Summit County to become a ‘living laboratory’ for high altitude medical research
High Altitude Research Center expects to kick off its population study later this year
For the Summit Daily
Editor’s Note: Sponsored content brought to you by St. Anthony Summit Medical Center
The High Altitude Research Center will serve as a living laboratory for understanding optimal health while residing at high altitude. It will allow physicians, community members and scientific experts to collaborate in innovative studies with far-reaching significance. The official launch of its population health study is expected in late 2019.
It’s widely known that altitude has effects on the body — people from lower elevations often experience symptoms such as dehydration, sleep difficulties, higher blood pressure, fatigue and more — but a large-scale local study aims to dig deeper to determine how living at high altitude affects long-term health.
“This hasn’t been done with a large, population-based study, to our knowledge, anywhere in the world,” said Dr. Marshall Denkinger, chief medical informatics officer and lead investigator for Centura Health.
Denkinger is referring to the “living laboratory” that’s being created in Summit County by the High Altitude Research Center, a collaboration between Centura Health, St. Anthony Summit Medical Center and the University of Colorado School of Medicine, Division of Pulmonary Medicine. Kicking off later this year, the High Altitude Research Center will be studying Summit County residents to learn more about the effects of high altitude on the human body.
“The idea is to provide useful information to people who live in the community to use for their healthcare decision-making,” Denkinger said, “and to use this broad-based data to guide further, more specific research about high altitude’s health effects and medical conditions.”
Why Summit County?
Summit County’s life expectancy, 87 years, is the highest in the nation, according to a 2017 study published in the Journal of the American Medical Association.
Combine that with the fact that Summit County’s population is young, meaning they’ve only been living at high altitude for a generation or two, and you’ve got an interesting group of people for a high altitude-based study, Denkinger said.
“The population in Summit County was about 2,500 people in the mid-1960s, and now we have 30,000 residents — plus another 10,000 to 12,000 people in surrounding areas — living at or above 9,000 feet,” Denkinger said. “Summit County sort of chose itself for this study by virtue of the fact that it is the youngest high-altitude population in the world.”
Researchers are excited about learning what we don’t already know about high altitude’s effects on health.
“We have some window into the future of what we’re going to find based on what we already know — but what is the prevalence of altitude-related medical conditions, and what are those conditions,” Denkinger said.
Researchers want to study Summit County residents who live here year-round, or at least for six months out of the year. They’ll also be looking for residents who have been here for at least two or three years.
The High Altitude Research Center will be kicking off a coordinated public campaign very soon to provide detailed information to the community and begin the process of screening for eligibility.
“In order to be a valid study, it should be representative of the population of Summit County,” he said. “From a large group of people, we will identify a slightly smaller group of people, and there will need to be enrollment criteria that ensures we don’t get any selection bias.”

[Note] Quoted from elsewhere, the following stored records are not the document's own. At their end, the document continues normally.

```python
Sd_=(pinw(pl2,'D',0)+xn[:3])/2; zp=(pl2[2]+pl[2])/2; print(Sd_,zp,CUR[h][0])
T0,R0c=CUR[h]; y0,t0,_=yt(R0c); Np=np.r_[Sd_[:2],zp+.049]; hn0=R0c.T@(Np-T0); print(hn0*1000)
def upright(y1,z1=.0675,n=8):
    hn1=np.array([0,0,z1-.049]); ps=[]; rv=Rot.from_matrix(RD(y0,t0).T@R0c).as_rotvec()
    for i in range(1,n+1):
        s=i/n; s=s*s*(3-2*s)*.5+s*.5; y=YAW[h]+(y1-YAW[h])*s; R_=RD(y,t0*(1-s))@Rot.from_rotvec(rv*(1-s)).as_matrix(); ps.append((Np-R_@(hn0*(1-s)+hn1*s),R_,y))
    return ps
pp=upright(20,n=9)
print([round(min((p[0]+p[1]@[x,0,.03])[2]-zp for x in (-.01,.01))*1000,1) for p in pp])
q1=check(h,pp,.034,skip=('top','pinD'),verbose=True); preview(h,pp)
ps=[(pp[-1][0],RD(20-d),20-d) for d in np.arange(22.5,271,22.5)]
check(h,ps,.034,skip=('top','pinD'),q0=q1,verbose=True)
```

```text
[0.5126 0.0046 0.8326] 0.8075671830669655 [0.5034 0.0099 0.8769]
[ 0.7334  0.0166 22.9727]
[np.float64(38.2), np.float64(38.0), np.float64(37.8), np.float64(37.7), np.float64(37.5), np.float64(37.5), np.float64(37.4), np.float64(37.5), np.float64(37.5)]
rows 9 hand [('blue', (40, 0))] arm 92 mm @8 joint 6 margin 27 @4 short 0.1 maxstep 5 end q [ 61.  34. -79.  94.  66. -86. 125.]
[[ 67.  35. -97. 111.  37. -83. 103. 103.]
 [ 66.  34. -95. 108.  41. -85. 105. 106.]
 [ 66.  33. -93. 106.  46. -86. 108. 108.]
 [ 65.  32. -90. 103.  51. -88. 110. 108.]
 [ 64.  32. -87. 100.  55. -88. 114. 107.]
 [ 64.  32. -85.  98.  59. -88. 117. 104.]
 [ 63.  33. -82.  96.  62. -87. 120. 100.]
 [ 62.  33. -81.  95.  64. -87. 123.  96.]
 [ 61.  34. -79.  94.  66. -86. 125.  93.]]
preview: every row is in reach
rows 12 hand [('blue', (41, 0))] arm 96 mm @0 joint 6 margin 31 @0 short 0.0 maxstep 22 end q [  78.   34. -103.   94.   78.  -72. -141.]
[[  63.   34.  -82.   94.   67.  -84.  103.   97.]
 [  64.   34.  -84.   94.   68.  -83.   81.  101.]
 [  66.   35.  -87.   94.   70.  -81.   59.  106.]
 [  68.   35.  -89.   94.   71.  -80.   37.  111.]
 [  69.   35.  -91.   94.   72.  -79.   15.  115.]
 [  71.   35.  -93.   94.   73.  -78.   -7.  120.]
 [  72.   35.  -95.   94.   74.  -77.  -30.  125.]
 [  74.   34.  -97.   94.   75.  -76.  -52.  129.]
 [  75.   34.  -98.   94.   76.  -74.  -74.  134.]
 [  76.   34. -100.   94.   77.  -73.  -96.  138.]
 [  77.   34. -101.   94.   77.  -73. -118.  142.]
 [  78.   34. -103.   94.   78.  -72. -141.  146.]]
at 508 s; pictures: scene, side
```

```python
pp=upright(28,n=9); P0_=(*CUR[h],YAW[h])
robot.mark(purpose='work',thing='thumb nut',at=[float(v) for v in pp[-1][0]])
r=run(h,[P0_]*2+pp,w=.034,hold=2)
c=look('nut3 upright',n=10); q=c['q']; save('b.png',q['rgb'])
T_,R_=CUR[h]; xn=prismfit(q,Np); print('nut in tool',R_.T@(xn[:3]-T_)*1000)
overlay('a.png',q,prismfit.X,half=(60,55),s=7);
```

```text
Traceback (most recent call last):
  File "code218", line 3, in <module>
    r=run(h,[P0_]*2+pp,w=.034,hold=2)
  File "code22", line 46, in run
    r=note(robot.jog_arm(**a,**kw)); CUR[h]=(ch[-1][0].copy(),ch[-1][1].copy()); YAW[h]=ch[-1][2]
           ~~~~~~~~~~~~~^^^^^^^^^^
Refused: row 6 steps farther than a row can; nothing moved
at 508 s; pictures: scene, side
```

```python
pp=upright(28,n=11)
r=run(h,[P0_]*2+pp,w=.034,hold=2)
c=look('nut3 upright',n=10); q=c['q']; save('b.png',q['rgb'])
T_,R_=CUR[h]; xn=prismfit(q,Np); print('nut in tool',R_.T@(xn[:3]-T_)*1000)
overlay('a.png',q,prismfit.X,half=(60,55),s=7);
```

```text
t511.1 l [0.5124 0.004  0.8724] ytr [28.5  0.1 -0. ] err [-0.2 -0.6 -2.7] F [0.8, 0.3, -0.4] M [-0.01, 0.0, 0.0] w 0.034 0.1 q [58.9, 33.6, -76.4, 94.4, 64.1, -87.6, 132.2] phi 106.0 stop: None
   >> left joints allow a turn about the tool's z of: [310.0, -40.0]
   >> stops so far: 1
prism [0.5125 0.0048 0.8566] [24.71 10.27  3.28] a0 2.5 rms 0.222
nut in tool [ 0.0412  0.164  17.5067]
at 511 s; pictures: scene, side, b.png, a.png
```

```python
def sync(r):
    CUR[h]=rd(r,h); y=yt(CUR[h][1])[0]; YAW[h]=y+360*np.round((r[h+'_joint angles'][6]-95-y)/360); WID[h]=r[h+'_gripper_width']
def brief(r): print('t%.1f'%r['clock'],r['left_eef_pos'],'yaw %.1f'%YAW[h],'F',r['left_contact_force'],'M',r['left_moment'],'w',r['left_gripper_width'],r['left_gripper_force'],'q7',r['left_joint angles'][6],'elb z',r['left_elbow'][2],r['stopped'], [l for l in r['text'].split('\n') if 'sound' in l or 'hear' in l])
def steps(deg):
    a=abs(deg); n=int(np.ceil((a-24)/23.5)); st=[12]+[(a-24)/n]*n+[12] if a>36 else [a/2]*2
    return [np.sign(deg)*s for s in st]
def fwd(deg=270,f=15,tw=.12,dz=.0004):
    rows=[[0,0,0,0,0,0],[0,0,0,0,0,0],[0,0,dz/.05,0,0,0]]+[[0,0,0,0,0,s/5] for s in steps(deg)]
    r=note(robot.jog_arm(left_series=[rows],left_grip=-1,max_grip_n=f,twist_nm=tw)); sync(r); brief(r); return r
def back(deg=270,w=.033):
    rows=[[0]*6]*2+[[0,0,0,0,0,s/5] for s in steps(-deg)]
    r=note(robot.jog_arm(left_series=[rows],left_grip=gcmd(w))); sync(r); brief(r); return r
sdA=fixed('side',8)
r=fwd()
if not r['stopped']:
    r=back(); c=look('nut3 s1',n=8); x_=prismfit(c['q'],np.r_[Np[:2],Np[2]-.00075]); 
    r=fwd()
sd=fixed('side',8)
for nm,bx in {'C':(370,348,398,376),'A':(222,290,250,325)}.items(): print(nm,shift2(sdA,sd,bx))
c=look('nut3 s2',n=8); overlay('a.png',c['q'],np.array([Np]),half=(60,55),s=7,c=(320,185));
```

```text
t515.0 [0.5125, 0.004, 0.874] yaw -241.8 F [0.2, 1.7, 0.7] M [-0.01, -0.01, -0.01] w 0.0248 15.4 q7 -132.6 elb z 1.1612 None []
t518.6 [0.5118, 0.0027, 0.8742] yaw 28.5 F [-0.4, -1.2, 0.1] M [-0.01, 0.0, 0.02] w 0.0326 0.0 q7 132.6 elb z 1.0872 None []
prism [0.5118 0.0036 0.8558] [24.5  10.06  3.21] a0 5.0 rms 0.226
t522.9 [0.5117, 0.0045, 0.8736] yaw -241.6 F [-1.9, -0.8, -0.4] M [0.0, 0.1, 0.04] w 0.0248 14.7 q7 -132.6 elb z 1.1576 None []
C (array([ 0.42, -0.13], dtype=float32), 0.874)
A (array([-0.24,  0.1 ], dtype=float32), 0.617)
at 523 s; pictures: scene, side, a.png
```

Using this sample population, crossing all boundaries of gender, age and ethnicity, researchers will begin to understand basic and more complex areas of the population’s health. Participants will answer a detailed questionnaire and then subsequent steps will be determined as the study progresses.
The High Altitude Research Center is still working on the specifics, such as the methodology, participants and other details which must be approved by an Institutional Review Board (ethical review).
Denkinger said there’s been a painstaking attention to detail during these preparations for the study.
“We have to take great care that we design this correctly. From a scientific standpoint, the study must be solid,” he said. “Researchers never want people coming back and picking apart their study’s design or statistical analyses.”
The expectation is that the Institutional Review Board approvals will come sometime in October, which means the High Altitude Research Center can launch its living laboratory soon thereafter.
“We’re really excited to give back to the Summit community incredibly helpful information about how to improve residents’ life and health, and potentially longevity, at high altitude,” Denkinger said.